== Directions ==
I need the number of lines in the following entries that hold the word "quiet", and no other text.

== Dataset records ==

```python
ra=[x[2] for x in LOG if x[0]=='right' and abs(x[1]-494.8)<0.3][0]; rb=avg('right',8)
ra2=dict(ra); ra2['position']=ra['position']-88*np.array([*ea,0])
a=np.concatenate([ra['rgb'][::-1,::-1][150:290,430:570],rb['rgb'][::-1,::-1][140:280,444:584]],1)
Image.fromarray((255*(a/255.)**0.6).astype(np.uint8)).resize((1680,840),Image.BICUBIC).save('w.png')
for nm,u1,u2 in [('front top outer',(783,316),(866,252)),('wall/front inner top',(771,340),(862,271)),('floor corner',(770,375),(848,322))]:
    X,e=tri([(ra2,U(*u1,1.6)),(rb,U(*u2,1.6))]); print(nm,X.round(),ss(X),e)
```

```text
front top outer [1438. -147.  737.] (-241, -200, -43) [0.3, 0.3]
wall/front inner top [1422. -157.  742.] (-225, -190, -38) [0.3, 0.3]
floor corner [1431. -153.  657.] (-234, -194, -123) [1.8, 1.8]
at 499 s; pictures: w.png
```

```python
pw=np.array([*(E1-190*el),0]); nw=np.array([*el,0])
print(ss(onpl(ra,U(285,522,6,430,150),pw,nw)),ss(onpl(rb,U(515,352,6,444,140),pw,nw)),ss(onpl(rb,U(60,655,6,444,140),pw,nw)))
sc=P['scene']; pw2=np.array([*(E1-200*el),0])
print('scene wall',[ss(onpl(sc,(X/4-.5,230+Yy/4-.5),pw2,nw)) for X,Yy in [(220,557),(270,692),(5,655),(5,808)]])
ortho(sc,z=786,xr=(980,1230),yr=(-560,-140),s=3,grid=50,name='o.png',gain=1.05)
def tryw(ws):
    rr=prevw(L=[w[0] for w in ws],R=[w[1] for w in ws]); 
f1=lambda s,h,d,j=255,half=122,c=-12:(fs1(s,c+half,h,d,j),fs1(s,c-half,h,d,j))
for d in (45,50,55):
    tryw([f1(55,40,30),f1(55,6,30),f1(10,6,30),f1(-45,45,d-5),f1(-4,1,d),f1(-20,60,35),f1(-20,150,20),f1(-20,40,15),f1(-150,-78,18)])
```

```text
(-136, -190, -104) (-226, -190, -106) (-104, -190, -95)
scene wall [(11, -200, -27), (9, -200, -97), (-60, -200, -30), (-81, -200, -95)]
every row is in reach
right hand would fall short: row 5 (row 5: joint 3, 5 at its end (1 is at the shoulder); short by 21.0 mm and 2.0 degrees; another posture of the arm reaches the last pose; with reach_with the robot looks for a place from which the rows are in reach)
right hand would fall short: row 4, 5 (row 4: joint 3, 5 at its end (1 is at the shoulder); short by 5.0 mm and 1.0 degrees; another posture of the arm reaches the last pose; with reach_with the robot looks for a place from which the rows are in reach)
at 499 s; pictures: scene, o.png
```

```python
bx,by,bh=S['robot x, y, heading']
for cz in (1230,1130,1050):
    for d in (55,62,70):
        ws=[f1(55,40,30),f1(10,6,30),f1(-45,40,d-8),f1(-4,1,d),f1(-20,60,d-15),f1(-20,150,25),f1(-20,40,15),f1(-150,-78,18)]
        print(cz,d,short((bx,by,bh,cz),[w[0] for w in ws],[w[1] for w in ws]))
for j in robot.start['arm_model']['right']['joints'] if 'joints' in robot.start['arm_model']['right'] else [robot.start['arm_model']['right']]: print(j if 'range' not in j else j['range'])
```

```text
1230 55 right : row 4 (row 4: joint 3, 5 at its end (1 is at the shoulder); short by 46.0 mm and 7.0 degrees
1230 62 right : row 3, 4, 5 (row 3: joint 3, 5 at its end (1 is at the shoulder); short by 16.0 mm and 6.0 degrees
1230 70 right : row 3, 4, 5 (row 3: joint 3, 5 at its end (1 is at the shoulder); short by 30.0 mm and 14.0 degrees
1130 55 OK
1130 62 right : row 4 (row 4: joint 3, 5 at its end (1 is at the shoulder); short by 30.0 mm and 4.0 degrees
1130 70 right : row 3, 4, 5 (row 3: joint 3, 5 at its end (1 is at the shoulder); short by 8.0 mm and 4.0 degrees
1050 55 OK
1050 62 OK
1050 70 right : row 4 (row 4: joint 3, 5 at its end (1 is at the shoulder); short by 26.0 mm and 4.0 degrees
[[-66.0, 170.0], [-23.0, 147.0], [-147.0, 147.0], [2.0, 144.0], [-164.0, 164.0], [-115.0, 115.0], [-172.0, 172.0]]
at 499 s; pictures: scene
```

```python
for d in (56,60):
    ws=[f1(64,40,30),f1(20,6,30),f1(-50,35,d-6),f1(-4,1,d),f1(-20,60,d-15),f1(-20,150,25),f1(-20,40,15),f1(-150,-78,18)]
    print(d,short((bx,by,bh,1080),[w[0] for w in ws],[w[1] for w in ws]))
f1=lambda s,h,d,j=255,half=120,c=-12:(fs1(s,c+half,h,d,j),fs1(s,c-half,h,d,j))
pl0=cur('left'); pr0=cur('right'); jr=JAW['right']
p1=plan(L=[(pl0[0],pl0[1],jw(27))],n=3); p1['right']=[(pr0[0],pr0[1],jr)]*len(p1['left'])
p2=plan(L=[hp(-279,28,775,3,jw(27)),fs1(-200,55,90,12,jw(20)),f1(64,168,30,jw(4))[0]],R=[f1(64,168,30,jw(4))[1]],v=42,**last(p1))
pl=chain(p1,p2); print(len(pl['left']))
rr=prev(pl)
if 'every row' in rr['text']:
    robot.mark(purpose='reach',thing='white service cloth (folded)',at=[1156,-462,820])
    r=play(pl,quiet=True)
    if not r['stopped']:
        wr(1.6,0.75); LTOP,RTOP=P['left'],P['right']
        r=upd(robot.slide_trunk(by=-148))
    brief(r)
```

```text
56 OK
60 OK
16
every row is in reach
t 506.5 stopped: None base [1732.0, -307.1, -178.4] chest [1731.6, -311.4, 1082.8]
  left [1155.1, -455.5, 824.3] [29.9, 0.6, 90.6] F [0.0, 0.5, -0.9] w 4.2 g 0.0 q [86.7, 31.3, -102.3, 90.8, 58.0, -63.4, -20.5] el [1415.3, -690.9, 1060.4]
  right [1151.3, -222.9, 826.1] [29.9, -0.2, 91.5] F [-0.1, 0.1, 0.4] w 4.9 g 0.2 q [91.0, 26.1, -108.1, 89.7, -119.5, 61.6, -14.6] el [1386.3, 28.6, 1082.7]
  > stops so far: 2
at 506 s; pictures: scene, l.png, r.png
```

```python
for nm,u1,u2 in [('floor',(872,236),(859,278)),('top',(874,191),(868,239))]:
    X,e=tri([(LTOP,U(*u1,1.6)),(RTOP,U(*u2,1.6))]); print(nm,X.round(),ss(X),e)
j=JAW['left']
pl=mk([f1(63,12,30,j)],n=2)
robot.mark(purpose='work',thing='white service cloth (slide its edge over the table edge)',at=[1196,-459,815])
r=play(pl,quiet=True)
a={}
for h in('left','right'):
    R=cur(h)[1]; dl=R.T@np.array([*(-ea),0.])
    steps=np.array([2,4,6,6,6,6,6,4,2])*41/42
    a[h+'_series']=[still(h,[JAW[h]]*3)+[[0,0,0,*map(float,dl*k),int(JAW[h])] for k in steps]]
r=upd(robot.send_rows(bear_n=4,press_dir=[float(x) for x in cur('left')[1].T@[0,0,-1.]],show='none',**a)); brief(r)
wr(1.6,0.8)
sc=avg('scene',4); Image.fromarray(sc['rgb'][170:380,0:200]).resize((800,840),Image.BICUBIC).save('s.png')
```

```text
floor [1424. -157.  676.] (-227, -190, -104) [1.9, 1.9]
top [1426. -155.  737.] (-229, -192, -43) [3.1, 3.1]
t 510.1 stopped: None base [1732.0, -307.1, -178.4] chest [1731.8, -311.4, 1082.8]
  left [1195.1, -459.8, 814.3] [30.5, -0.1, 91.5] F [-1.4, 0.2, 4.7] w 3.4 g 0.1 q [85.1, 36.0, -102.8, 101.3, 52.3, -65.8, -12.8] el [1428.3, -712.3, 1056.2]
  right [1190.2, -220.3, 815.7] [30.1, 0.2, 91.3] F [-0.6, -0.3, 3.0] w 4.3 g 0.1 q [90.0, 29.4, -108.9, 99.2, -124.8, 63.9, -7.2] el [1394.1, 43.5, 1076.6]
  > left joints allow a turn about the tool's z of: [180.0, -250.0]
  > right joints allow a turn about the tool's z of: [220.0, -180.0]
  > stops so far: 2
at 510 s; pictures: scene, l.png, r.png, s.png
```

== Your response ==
2